Adios to Tears is the very personal story of Seiichi Higashide (1909-97), whose life in three countries was shaped by a bizarre and little-known episode in the history of World War II. Born in Hokkaido, Higashide emigrated to Peru in 1931. By the late 1930s he was a shopkeeper and community leader in the provincial town of Ica, but following the outbreak of World War II, he--along with other Latin American Japanese--was seized by police and forcibly deported to the United States. He was interned behind barbed wire at the Immigration and Naturalization Service facility in Crystal City, Texas, for more than two years.

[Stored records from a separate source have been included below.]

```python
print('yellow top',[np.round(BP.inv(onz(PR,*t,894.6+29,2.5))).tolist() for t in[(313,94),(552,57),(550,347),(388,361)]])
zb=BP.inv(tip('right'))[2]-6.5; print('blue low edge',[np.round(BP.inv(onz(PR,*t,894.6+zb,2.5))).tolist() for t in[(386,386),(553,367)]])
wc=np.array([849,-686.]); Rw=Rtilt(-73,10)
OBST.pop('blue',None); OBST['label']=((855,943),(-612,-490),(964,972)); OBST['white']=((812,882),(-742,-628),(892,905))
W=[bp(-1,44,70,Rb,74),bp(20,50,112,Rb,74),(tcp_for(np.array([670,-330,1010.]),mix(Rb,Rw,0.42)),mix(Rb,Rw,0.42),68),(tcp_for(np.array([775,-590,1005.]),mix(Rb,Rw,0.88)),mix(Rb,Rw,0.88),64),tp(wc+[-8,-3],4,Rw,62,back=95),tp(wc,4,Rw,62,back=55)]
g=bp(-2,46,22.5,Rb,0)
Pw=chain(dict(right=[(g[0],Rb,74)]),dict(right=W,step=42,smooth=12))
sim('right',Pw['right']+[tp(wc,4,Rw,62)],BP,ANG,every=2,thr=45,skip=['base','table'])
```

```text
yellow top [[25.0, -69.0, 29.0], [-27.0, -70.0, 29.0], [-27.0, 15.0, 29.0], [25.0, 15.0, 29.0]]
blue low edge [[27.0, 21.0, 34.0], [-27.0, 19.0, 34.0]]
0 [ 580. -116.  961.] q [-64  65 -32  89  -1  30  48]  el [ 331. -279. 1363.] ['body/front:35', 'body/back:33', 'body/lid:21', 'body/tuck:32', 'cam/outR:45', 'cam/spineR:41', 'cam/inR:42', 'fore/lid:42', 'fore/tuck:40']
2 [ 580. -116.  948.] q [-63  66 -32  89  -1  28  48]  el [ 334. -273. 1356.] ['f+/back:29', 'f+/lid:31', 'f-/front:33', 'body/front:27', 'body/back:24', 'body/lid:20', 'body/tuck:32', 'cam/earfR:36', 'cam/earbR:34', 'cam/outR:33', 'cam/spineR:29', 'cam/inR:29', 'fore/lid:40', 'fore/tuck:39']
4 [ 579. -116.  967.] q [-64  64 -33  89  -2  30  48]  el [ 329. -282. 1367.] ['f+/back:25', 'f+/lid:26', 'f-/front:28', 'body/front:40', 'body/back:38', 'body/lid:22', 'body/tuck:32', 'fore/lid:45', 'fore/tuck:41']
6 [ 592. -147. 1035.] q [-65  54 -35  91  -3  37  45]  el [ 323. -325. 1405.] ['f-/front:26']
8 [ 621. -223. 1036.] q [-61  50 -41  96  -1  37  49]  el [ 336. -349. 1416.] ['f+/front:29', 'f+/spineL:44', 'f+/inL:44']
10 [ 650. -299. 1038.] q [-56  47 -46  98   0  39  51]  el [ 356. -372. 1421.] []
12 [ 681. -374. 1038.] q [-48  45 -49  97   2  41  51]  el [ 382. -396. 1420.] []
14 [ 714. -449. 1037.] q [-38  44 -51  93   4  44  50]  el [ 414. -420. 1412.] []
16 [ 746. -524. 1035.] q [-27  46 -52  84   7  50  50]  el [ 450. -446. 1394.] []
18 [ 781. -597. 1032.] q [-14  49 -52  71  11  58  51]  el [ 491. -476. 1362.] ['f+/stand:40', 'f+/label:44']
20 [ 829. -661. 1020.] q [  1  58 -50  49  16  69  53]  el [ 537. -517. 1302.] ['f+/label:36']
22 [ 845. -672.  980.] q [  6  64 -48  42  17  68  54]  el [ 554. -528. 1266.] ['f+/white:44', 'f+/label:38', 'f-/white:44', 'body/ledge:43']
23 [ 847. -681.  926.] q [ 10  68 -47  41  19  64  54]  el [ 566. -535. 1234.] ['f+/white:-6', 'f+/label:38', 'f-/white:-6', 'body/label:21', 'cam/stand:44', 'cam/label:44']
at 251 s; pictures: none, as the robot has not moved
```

After his release, Higashide elected to stay in the U.S. and eventually became a citizen. For years, he was a leader in the effort to obtain redress from the American government for the violation of the human rights of the Peruvian Japanese internees.

Higashide's moving memoir was translated from Japanese into English and Spanish through the efforts of his eight children, and was first published in 1993. This second edition includes a new Foreword by C. Harvey Gardiner, professor emeritus of history at Southern Illinois University and author of Pawns in a Triangle of Hate: The Peruvian Japanese and the United States; a new Epilogue by Julie Small, cochair of Campaign for Justice-Redress Now for Japanese Latin Americans; and a new Preface by Elsa H. Kudo, eldest daughter of Seiichi Higashide.